Global Modeling of Compact High-Speed Circuits

摘要

In this report, we present the work done during May 2002 to April 2003. We developed a fast wavelet-based time-domain modeling technique to study the effect of electromagnetic-wave propagation on the performance of high power and frequency multifinger transistors. The proposed approach solves the active device model that combines the transport physics, and Maxwell's Equations on nonuniform self-adaptive grids, obtained by applying wavelet transforms followed by hard thresholding. This allows forming fine and coarse grids in the locations where variable solutions change rapidly and slowly, respectively. Comparison graphs showed a CPU-time reduction of 75% compared to a uniform-grid case, while maintaining the same degree of accuracy.
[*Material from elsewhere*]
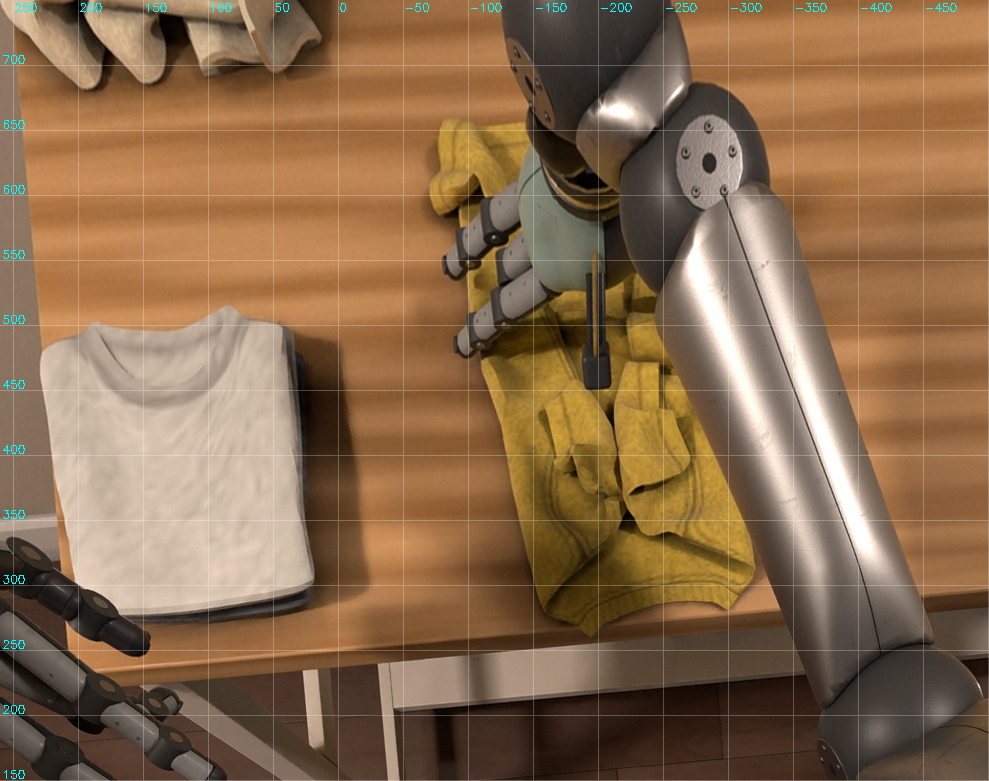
After validation, the potential of the developed technique is demonstrated by electromagnetic- physical modeling of multifinger transistors. Different numerical examples are presented; emphasizing that accurate modeling of high-frequency devices should incorporate the effect of EM-wave propagation and electron-wave interactions, within and around the device. Moreover, high-frequency advantages of multifinger transistors over singlefinger transistors are highlighted. To our knowledge, this is the first time in literature to introduce and implement a fully numerical electromagnetic-physics-based simulator for accurate modeling of high-frequency multifinger transistors. We have also considered the use of genetic algorithms to develop efficient simulators for modeling of high- frequency active microwave devices. We have successfully developed a new genetic-based simulator for large signal modeling of high-frequency devices. The new approach is compared to standard simulators showing moderate speed of convergence along with excellent accuracy. The advantages of genetic algorithms are their capabilities to obtain global solutions of multiple minima optimization problems along with being unconditionally stable.